Through her window she could see the rocky shore where she had played as a child. If she closed her eyes, she could almost hear their voices on the wind: Aegon’s war cries, Rhaenys’s laughter, their mother calling for them to come home. “Careful, children! Don’t strike each other so hard! Come back to me now, come back safe!”
I tried, Mother, Visenya thought. I tried to keep us safe. But there was too much flint, not enough gentle tinder. We struck sparks until the world caught fire.
Perhaps if she had been gentler, like Rhaenys, Aegon would have loved her as he loved their sister. Perhaps if she had been softer, her son would have inherited something besides steel and fire and the need to conquer.
But then again, perhaps not. Perhaps some people are born to be flint, to strike sparks against whatever they touch. Perhaps some loves are meant to burn rather than warm.
A seabird cried outside her window. It was the same cry she had heard all those years ago when she first found Vhagar. The same cry that had been there during her childhood, her youth, her long years of duty and sacrifice and the terrible price of getting what you wished for.
She thought of her mother, watching from her smooth rock while her children played at war.
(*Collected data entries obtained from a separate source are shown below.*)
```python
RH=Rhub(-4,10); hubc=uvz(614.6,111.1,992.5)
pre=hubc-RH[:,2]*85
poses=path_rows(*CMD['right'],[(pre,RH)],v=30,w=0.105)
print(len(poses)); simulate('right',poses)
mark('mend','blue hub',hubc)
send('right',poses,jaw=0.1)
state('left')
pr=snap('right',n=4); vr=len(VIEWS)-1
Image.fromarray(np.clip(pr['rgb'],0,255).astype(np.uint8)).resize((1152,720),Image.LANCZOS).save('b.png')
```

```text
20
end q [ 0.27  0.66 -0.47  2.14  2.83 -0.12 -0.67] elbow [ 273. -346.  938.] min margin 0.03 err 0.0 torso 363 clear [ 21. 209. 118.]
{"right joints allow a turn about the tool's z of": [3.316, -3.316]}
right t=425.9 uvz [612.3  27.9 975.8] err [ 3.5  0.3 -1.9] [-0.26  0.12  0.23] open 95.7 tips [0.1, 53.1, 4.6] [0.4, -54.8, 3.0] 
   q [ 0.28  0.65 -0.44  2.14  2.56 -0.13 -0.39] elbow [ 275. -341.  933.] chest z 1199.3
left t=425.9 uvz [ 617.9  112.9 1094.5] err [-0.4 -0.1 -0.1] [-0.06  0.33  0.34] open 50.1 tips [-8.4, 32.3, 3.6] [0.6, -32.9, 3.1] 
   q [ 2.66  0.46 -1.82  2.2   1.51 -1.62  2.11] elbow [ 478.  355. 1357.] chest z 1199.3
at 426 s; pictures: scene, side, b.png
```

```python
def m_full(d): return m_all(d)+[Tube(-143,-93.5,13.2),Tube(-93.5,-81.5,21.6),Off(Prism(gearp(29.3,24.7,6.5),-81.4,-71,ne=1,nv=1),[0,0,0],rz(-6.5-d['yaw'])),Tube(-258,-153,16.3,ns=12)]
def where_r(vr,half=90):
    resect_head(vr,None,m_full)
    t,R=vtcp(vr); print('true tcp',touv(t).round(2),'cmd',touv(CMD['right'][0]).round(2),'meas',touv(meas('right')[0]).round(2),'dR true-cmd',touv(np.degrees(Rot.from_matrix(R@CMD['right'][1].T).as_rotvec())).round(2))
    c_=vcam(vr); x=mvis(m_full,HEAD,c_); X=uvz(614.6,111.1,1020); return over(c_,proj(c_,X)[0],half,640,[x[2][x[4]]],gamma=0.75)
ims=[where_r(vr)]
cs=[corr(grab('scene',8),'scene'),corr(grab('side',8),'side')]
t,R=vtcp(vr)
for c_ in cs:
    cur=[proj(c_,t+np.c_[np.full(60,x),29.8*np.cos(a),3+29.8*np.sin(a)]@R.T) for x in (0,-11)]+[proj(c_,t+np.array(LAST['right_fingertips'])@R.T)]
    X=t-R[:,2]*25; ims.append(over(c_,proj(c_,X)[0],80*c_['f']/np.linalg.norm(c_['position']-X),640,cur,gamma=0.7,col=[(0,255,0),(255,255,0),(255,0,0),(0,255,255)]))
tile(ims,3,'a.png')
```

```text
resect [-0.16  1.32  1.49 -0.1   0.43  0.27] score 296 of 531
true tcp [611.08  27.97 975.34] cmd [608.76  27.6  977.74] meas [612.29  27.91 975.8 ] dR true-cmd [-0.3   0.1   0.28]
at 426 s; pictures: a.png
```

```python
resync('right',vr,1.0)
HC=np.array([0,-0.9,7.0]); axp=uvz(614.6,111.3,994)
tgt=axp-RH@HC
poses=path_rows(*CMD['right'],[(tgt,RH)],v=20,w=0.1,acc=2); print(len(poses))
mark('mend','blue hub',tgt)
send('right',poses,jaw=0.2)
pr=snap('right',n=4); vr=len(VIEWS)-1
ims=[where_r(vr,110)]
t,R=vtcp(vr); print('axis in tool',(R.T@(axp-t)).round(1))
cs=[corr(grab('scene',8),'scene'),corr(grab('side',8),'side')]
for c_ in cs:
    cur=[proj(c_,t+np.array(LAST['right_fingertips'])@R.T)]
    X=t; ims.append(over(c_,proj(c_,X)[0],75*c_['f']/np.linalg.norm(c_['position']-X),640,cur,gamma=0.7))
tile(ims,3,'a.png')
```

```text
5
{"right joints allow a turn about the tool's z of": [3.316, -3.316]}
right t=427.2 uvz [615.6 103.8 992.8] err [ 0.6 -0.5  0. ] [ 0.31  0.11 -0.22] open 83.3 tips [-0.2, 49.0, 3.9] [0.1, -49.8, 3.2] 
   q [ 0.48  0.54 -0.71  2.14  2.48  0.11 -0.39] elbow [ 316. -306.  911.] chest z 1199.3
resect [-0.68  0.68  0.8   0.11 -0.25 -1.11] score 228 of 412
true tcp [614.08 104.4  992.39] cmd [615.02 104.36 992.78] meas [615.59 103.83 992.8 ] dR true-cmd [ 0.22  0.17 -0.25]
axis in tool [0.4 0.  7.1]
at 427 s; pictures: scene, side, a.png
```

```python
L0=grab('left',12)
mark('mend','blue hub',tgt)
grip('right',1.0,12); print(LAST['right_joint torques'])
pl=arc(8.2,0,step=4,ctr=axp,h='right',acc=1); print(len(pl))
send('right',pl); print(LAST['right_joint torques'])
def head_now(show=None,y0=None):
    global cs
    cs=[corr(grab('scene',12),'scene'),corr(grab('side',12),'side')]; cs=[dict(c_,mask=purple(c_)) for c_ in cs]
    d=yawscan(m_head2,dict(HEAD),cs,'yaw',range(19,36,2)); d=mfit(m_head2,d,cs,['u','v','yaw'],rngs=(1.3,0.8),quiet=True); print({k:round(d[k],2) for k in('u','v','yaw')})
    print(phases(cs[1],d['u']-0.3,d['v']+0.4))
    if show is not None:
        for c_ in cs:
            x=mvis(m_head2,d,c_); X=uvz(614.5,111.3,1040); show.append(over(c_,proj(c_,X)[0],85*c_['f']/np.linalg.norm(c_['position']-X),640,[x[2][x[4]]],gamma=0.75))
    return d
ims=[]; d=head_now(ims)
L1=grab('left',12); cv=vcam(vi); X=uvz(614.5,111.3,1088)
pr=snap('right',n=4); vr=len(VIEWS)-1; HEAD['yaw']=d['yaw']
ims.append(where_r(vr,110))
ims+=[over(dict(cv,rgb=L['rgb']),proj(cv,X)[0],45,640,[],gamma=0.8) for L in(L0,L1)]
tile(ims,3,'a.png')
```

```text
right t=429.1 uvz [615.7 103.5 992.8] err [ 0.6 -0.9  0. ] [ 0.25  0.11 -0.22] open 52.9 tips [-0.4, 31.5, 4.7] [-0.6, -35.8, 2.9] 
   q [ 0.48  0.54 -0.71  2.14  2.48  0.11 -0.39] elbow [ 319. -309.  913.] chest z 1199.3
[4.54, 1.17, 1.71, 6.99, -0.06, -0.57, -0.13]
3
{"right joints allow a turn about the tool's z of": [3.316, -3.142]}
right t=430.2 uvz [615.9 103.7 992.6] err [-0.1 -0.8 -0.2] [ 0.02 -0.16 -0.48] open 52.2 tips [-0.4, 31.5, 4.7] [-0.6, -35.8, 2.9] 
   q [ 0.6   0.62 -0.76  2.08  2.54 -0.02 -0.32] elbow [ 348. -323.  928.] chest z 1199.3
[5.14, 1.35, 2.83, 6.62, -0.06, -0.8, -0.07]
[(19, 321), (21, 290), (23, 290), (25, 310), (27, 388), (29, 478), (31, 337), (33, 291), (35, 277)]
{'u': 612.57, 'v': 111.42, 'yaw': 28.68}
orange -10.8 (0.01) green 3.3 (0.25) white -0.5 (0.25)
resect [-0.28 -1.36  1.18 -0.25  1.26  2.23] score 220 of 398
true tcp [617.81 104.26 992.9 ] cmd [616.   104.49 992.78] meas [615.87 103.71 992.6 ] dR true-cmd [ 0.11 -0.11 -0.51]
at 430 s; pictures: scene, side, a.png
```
How Valaena must have known, even then, what they would become. What they would cost each other.
The tide was coming in now, she could hear it against the rocks. It would keep coming long after she was gone, long after Maegor was gone, long after the last dragon had died and the last Targaryen had fallen.
And now she was going home, back to where she was eight again, and her world was Dragonstone and her siblings and the endless, eternal sea.
Her breath went out like the tide, and did not come back in.